Van Ruth is gezegd dat zij bleef op het veld van
Boaz. “..ga niet oplezen in een ander veld”. (Ruth2:8)
Trouw
is een van de belangrijkste eigenschappen van een dienaar of
dienstmaagd van de Heer. Bovendien is trouw een vrucht van de Geest,
Gal.5:22 en dus een vrucht welke we mogen verwachten als iemand echt
wederom geboren is. Als we de Heer willen dienen, God vraagt iets meer
van ons dan wanneer we niets doen. Welk offer willen we nog brengen aan
de Heer en wat is ons te veel. Het is goed om over deze dingen na te
denken. Maria van Bethanië heeft dat gedaan in Joh.12, ze
vroeg zich af, “waarmee kan ik de Heer tonen dat ik Hem
werkelijk dankbaar ben”.
En toen kwam ze bij die kostbare kruik met nardus olie. Kostbaarder had
ze niet in huis en ze aarzelde geen moment en dacht, dit moet het zijn,
hiermee kan ik mijn liefde aan Jezus laten zien. Ze verbrak de kruik en
de olie stroomde over de Heer, ze gaf Hem alles. Trouw komt voort uit
liefde en echte liefde is bereid tot offers.

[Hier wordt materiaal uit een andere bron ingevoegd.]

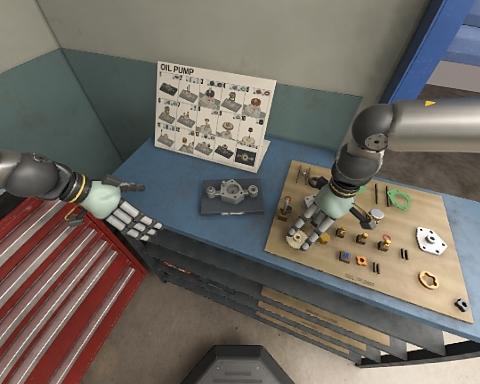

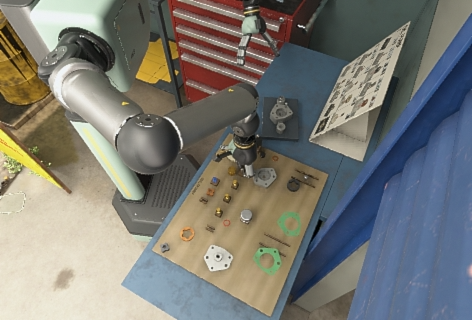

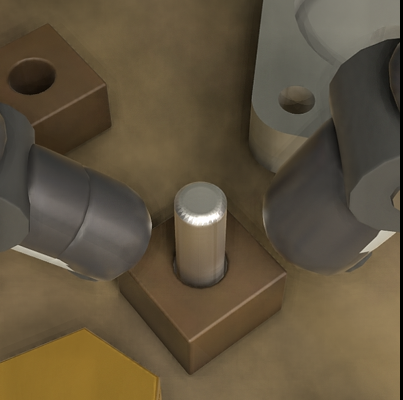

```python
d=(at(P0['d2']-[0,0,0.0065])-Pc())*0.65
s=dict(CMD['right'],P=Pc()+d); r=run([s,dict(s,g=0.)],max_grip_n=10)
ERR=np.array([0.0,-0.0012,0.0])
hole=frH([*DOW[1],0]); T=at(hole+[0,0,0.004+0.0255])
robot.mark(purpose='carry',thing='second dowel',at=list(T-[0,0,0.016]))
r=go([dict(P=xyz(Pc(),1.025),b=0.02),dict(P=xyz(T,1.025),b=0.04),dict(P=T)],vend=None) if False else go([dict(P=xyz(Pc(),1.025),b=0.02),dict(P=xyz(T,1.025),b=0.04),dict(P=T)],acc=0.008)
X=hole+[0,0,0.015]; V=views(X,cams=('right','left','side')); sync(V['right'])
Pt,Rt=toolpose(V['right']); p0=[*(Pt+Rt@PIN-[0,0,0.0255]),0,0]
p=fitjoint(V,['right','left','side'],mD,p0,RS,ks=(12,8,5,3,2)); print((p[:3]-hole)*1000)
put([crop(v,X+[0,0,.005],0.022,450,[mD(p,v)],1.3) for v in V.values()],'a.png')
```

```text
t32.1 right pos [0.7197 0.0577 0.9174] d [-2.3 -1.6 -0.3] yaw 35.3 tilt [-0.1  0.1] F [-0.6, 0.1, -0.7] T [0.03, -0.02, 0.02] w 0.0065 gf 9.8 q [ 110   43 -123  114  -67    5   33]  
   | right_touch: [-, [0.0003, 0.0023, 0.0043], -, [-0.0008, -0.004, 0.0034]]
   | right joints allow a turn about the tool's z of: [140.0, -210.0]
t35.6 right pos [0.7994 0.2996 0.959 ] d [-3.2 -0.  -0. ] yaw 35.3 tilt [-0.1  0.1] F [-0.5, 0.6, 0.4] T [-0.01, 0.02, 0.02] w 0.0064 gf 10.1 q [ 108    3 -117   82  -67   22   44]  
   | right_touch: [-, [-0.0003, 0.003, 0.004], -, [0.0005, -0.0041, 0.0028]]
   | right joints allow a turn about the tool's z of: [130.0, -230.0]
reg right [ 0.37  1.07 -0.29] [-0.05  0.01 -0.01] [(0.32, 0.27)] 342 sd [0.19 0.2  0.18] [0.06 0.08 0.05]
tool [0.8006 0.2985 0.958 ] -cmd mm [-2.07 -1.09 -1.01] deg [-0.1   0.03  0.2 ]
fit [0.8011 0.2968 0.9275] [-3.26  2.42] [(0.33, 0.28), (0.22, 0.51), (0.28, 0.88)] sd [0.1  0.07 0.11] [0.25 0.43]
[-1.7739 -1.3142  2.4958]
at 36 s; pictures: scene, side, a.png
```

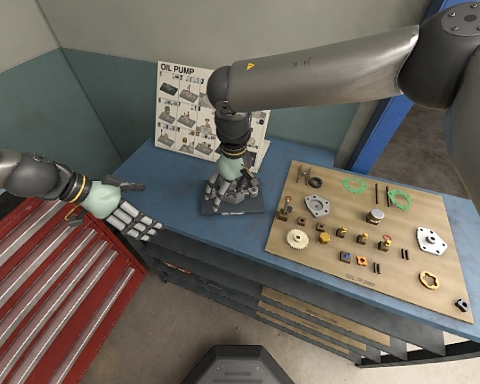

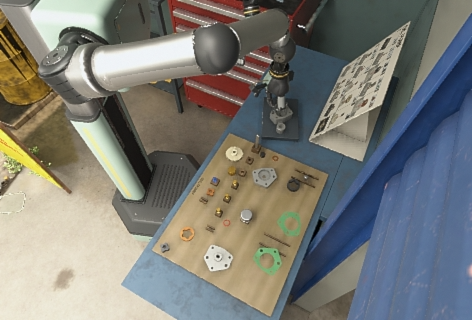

Ruth bleef op het veld van
Boaz, God wil niet dat we van de ene naar de andere gemeente zwerven,
maar dat we bereid zijn om te offeren en trouw te zijn.
Ruth´s
getrouwheid werd beloond, ze mocht eten van de tafel van de maaiers. Er
is een tafel waarvan dienstknechten van God eten. Ze ontvangen het
brood, zoals de discipelen in Matth.14:19 om uit te delen.
Ruth 2: 15-23
Ruth leerde Boaz kennen.
15 Toen
zij was opgestaan om op te lezen, beval Boaz zijn knechten aldus: Ook
tussen de schoven mag zij oplezen en maakt haar niet beschaamd;
16 veeleer
moet gij opzettelijk iets voor haar uit de bundels trekken en het laten
liggen, opdat zij het opleze; vaart niet ruw tegen haar uit.
17 En
zij las op in het veld tot de avond; en zij klopte uit wat zij
opgelezen had, en het was ongeveer een efa gerst.
18 En
zij nam het op en kwam in de stad. Toen haar schoonmoeder zag wat zij
opgelezen had, en toen zij te voorschijn haalde en haar gaf wat zij had
overgehouden na verzadigd te zijn,
19 zeide
haar schoonmoeder tot haar: Waar hebt gij vandaag opgelezen en waar
hebt gij gewerkt? Gezegend zij hij, die zijn oog op u heeft geslagen!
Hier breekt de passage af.